Time is money and this remains true until today. When you are investing money, understand that not only your money is being used up, but your valuable time is also being put to use. Therefore, to determine whether you're just wasting time on an investment, calculating Return on Investment could help you eliminate investments that don't deserve your time and pursue other investments that could maximize your earnings.
Simply put, the ROI or Return on Investment is a performance measure that evaluates the efficiency of your investment or compares the returns of multiple investments. Anyone who places money for business aims to capitalize or maximize the total returns on every investments made.

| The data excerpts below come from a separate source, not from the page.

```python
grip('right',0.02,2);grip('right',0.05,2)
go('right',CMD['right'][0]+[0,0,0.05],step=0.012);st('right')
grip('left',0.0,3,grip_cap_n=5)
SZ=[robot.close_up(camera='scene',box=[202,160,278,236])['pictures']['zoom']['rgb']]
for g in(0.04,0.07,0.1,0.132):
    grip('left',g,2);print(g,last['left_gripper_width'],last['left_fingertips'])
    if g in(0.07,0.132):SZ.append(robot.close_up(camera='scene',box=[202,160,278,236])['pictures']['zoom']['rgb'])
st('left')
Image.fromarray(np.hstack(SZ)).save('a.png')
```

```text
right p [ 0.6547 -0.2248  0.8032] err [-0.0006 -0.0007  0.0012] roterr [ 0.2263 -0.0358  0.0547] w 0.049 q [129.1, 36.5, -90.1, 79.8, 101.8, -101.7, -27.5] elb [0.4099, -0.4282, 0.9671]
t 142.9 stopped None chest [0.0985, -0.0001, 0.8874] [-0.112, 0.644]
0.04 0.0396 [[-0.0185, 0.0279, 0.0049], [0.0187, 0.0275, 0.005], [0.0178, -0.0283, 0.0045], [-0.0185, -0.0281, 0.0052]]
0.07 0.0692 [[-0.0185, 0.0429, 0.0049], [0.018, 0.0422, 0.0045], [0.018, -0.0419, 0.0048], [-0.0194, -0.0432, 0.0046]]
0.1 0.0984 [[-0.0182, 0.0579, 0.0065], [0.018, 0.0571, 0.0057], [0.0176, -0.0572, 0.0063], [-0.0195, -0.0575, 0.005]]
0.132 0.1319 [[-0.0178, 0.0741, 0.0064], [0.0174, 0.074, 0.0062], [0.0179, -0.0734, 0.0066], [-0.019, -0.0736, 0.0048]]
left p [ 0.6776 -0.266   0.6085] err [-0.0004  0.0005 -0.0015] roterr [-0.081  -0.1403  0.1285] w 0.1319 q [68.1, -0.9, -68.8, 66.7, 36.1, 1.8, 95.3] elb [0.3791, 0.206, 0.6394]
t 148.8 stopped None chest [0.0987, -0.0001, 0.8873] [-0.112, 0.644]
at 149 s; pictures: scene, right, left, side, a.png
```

To make sure you're spending time wisely on investments, here are effective things you can do to minimize risks:
1) Discover and Use Win-Win Situations - Once you've discovered which investments would earn you significant returns, use these investments further to increase over time and give way to better opportunity gains.
2) Stay Away from Lose-Lose Situations - Obviously, when investments don't yield much returns, don't make it much worse by trying to risk more time and money. Stay away from bad investments and look for better opportunities elsewhere.
3) Compare risk and reward ratio - In every business, calculating the risk to reward ratio is important. This calculation it is important to compare the expected investment returns to the amount of risks you are comfortable losing to arrive at your goal results.
Once you used these three techniques in earning high rate of ROI, you'll minimize risks, save precious time and expect significant returns on your hard-earned money.